Enfim, a grande política estava em verdadeiro colapso quando essas
exposições aconteceram.
Curiosamente ambas, já em seus títulos, que indicam de modo eloquente as balizas curatoriais, voltam-se para um pensamento histórico. Elas
colocam o tempo e a história no centro de suas atenções. Toledo procurou apontar para as continuidades entre o passado colonial brasileiro e
suas violências atuais (incluindo as da última ditadura civil-militar).
Rjeille retoma a forte imagem dos monumentos (que ela, inspirada em
Cildo Meireles, associa à do totem) para pensar as transformações de
nossos parâmetros acerca de «o que» e como devemos nos lembrar. As
artes sempre foram tomadas como dispositivos mnemônicos, desde a
Antiguidade. Um totem, lembremos com o Freud de Totem e tabu, é
uma figura substitutiva de uma imagem paterna (recalcada, porque originariamente vencida, assassinada e devorada). O totem é a memória do
esquecimento, mas que guia, como no caso do recalcado, nossas ações
presentes. Já o monumento, que vem do latim monere, que significa
«advertir, exortar, lembrar», serviu desde muito àquela modalidade artística equivalente ao discurso panegírico: à eternização dos «grandes
heróis» e de seus «grandes feitos». Tudo é grandioso, épico, na cena do
monumento. E foi essa estética do monumento que se impôs também
na Modernidade industrial, quando no século XIX a Europa ficou
banhada de sangue pelas batalhas de unificação nacionalistas. E monumentos continuam a ser elevados em nossa era de catástrofes.
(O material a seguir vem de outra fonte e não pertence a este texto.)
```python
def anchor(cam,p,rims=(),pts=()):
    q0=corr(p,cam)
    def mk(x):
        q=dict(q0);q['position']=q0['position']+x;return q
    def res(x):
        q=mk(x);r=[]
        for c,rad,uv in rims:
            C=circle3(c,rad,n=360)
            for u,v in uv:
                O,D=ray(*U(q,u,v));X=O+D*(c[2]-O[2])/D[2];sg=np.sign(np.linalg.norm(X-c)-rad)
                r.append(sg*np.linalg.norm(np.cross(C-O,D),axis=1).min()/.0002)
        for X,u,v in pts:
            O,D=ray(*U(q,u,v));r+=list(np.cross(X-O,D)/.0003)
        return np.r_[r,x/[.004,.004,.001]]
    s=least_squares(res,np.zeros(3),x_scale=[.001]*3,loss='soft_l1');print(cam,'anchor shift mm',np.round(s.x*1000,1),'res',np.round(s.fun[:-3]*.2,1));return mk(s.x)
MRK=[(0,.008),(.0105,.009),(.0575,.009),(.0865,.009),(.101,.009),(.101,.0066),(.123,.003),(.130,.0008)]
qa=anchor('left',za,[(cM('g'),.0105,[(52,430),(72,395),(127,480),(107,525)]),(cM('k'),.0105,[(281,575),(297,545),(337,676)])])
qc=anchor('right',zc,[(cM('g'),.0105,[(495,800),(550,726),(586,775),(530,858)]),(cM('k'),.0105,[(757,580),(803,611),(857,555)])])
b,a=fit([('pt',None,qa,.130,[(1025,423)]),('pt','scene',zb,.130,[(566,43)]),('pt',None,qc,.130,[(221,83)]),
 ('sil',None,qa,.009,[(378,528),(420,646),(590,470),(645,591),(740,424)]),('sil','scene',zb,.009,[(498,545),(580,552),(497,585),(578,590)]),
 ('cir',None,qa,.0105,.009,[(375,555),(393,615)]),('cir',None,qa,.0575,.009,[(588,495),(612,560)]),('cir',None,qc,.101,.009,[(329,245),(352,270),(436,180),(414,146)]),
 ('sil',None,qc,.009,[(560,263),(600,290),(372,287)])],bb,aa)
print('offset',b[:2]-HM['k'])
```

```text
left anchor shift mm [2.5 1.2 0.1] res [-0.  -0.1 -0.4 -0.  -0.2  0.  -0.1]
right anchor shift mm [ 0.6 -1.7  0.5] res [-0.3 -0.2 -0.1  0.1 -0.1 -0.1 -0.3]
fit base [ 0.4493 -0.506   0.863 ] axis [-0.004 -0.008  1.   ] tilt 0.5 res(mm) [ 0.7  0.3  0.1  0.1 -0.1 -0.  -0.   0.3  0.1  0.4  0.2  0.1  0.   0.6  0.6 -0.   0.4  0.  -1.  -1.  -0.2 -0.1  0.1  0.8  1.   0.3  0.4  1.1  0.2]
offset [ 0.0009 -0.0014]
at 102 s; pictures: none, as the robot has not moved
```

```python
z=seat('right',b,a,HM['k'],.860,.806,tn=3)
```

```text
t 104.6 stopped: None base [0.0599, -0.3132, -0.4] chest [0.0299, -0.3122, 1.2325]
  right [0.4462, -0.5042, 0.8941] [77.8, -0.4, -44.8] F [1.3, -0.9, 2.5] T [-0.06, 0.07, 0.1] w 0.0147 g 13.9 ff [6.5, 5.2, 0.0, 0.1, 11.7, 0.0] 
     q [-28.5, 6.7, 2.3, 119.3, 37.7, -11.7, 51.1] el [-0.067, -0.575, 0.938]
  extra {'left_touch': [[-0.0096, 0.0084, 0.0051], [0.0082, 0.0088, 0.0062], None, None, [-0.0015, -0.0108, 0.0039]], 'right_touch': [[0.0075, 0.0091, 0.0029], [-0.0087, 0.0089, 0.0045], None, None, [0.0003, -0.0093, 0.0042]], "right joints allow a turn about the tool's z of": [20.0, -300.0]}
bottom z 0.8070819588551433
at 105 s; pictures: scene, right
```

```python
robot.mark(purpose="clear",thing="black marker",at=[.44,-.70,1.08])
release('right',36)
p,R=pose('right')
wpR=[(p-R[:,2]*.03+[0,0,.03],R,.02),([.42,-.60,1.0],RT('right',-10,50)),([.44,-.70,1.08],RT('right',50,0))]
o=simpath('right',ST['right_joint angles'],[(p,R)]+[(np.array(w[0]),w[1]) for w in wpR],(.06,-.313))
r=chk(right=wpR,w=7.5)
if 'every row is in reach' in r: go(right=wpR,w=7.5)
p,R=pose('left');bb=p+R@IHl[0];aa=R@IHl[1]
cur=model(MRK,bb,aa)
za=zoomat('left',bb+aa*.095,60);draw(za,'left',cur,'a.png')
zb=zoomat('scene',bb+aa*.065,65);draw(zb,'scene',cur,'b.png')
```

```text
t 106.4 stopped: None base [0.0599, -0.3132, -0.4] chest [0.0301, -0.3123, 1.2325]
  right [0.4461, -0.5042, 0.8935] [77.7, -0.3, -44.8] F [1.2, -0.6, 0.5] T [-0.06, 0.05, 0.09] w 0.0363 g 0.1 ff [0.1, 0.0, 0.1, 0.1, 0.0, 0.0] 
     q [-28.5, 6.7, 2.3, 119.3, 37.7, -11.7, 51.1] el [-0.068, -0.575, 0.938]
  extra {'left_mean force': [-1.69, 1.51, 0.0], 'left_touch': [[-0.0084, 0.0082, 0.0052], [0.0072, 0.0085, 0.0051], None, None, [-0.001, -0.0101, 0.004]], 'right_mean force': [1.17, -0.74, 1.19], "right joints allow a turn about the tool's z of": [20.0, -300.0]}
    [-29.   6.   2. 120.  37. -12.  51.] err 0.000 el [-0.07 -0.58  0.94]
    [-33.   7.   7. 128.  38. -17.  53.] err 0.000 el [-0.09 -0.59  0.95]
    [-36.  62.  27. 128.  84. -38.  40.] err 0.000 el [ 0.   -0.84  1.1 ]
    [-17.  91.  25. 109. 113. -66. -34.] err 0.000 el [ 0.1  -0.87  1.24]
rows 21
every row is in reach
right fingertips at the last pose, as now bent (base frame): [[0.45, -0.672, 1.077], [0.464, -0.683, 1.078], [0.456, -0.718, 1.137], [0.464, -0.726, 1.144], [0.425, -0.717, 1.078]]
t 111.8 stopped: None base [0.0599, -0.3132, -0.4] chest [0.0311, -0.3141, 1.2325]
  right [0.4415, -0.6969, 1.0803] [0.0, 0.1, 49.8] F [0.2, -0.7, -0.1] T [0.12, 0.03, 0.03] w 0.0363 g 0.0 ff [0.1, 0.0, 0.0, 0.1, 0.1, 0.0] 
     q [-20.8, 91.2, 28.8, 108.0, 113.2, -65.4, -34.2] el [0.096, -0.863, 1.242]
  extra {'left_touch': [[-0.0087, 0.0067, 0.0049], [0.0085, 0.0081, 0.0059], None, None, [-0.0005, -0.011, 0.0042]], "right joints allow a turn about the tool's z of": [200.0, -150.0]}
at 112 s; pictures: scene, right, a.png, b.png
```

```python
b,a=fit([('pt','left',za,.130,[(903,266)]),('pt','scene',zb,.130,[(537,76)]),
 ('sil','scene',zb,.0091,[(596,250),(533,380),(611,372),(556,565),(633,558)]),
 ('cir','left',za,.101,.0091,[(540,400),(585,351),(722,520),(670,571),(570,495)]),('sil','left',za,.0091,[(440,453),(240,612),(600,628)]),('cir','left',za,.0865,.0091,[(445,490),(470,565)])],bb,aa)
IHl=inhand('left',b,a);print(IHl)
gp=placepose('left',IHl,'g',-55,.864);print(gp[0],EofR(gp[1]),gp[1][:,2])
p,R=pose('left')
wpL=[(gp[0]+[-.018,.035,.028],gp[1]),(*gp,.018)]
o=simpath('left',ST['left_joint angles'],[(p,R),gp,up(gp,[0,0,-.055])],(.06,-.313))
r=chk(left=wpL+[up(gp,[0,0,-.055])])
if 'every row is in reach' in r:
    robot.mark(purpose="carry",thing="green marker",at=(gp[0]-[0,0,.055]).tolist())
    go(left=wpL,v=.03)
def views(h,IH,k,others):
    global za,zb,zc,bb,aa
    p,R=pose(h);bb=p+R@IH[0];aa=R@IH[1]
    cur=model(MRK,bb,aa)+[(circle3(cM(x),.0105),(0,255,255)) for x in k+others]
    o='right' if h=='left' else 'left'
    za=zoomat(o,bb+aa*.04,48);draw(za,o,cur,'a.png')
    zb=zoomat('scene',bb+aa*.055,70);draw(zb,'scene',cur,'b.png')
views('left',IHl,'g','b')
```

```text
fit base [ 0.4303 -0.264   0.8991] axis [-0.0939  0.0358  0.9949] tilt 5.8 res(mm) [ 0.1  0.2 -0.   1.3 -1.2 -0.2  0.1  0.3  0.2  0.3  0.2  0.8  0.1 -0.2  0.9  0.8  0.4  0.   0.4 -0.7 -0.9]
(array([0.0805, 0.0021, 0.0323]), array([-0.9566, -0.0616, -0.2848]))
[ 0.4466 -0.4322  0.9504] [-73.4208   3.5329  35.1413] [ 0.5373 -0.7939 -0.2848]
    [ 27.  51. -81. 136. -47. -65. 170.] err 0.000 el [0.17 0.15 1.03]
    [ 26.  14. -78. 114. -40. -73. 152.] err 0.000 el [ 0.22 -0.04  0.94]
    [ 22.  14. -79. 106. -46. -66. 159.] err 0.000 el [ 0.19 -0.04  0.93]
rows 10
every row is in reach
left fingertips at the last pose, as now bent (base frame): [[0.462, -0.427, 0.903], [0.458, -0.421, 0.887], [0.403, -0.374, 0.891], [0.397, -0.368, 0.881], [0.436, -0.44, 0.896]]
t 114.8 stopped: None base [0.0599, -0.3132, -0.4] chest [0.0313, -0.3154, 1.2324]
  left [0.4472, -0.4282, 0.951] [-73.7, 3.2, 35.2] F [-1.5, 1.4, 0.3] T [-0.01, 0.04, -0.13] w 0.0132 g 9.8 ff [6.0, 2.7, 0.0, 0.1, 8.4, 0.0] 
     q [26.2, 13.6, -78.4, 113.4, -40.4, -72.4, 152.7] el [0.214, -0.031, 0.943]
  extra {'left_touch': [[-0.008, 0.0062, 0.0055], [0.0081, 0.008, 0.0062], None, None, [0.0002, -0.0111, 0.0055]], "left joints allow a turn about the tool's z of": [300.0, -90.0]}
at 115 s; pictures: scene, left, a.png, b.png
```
Como artistas e curadores intervêm em um panorama como esse, pontuado por radicalização, sectarismo e fundamentalismo – em uma palavra, pela violência? Eles vão ativar nas artes seu momento de inscrição
crítica do real. A arte dispõe tanto de sua capacidade de «duplicar» o real,
para se apropriar dele, como também de um momento lúdico-crítico.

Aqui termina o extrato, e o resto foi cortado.